Вскоре Коган удалился, оставив Шумяцкого в полном недоумении, почему его не арестовали, ведь он мог организовать покушение и смыться в Крым, чтобы на него самого пары ртути не подействовали. Но все равно какая-то чушь собачья, а те, кто разбил колбу, они ведь в равной мере подвергались опасности? Да и что за идиотский способ покушения! Нет, тут какая-то случайность. Он бросился было звонить кому-нибудь, но сообразил, что телефон может прослушиваться, и вынужден был лучше оставаться в неведении, отнюдь не счастливом. Покуда он переодевался, раздался звонок, и в трубке прозвучал голос Поскребышева:
— Борис Захарович, вы уже дома?
Что за идиотский вопрос!
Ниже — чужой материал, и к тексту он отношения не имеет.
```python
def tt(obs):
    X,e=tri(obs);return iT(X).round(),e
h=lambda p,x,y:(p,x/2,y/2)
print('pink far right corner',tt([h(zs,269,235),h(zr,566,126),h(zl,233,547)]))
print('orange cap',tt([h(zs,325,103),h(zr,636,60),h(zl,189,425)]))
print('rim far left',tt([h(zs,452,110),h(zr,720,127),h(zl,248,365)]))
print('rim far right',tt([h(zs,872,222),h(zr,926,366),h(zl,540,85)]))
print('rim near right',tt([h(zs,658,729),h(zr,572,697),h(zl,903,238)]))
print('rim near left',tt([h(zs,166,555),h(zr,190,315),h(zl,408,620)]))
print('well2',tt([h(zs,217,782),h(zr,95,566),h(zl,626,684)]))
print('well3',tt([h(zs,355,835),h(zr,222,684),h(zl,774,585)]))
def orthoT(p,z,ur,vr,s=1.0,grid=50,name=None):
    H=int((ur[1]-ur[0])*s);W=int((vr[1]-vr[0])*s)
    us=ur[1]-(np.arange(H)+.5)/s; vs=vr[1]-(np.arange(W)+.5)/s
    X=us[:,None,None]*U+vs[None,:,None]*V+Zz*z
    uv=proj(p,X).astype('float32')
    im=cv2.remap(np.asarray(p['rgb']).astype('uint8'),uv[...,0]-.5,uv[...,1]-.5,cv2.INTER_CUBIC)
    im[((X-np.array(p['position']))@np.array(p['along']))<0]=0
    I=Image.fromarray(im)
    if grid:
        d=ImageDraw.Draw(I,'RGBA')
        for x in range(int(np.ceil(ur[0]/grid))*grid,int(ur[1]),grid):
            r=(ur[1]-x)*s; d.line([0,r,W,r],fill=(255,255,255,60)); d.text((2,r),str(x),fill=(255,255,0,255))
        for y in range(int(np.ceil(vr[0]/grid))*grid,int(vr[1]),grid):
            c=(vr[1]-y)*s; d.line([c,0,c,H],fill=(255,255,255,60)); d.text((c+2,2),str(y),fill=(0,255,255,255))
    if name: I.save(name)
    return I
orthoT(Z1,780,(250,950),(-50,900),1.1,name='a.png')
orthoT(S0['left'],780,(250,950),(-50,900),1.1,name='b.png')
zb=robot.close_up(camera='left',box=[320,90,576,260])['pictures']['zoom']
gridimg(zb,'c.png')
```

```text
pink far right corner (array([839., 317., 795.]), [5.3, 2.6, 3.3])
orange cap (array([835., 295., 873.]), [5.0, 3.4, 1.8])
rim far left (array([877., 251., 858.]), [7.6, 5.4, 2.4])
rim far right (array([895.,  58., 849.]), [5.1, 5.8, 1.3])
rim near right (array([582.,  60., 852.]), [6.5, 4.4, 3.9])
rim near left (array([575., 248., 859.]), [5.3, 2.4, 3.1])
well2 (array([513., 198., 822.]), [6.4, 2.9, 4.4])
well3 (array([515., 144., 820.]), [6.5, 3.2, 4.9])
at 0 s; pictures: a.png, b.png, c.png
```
Если ему звонят домой и он берет трубку, значит, он дома.
— Да, недавно прилетел.
— С вами будет говорить товарищ Сталин.
— Товарищ Шумяцкий? — тотчас прозвучал главный голос страны.
— Да, товарищ Коба, — вдруг решил использовать старое доброе прозвище вождя нарком кино.
— Хорошо, что вы так оперативно примчались. Вчера днем мы смотрели «Ленин в Октябре».
— Да, я уже знаю…
Сейчас про колбу заговорит! Но нет:
— Хорошая фильма. Но вечером мы ее широко смотрели в Большом театре на юбилейном вечере в честь двадцатилетия революции. Высказано мнение, что не хватает сцен ареста Временного правительства и штурма Зимнего дворца. Можно ли их доснять?
— Ничего невозможного я не вижу, товарищ Коба.
— И еще товарищ Крупская в бешенстве. Наверное, вы понимаете почему.
— Потому что ее нет в фильме?
— Не угадали. Она говорит, что Владимир Ильич в октябре семнадцатого года для конспирации сбрил усы и бороду, а в фильме у него хрестоматийный образ.